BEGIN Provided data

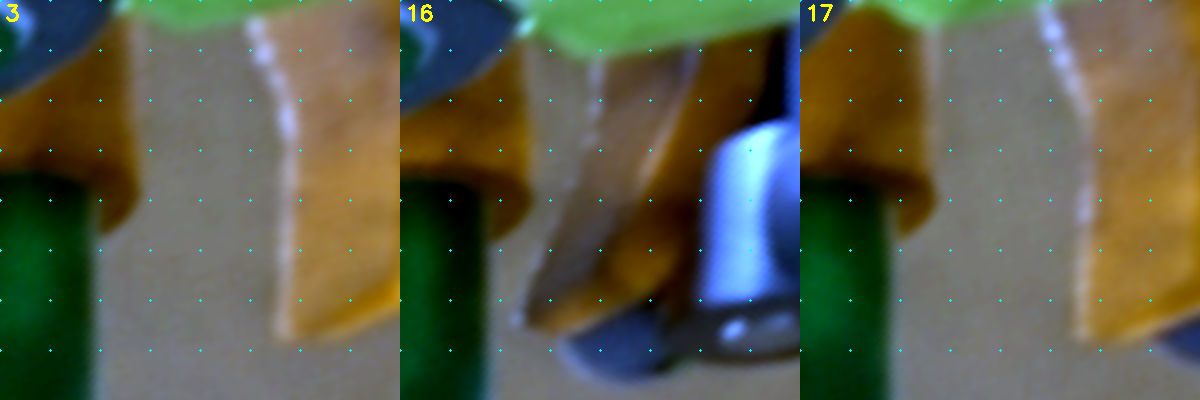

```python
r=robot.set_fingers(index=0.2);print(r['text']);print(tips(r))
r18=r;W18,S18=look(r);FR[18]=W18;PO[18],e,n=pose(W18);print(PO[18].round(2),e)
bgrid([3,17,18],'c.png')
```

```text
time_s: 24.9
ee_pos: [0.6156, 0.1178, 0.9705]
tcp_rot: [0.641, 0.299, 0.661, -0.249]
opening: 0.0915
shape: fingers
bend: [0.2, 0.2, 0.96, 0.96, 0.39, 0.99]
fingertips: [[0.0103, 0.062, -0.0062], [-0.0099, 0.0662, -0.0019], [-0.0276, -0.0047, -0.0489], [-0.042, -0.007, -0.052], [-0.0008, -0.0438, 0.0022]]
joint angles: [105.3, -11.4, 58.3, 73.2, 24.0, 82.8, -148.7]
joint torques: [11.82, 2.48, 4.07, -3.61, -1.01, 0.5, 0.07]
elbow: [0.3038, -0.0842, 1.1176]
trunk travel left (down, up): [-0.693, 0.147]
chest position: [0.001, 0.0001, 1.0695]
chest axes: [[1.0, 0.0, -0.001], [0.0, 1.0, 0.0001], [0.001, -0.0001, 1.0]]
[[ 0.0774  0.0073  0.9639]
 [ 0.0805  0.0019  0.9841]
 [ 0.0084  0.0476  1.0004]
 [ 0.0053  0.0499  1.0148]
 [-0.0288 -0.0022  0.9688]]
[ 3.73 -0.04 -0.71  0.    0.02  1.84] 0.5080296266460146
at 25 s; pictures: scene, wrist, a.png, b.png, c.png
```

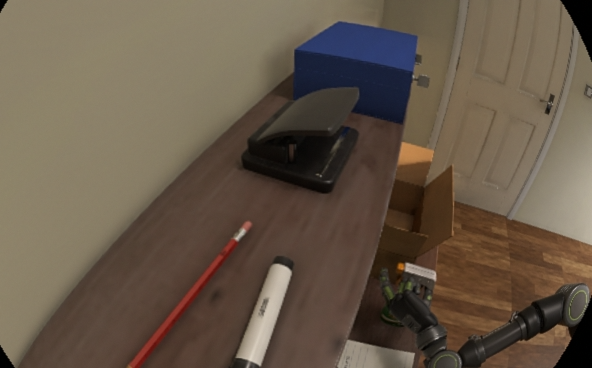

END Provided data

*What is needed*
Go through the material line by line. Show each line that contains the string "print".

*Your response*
r=robot.set_fingers(index=0.2);print(r['text']);print(tips(r))
r18=r;W18,S18=look(r);FR[18]=W18;PO[18],e,n=pose(W18);print(PO[18].round(2),e)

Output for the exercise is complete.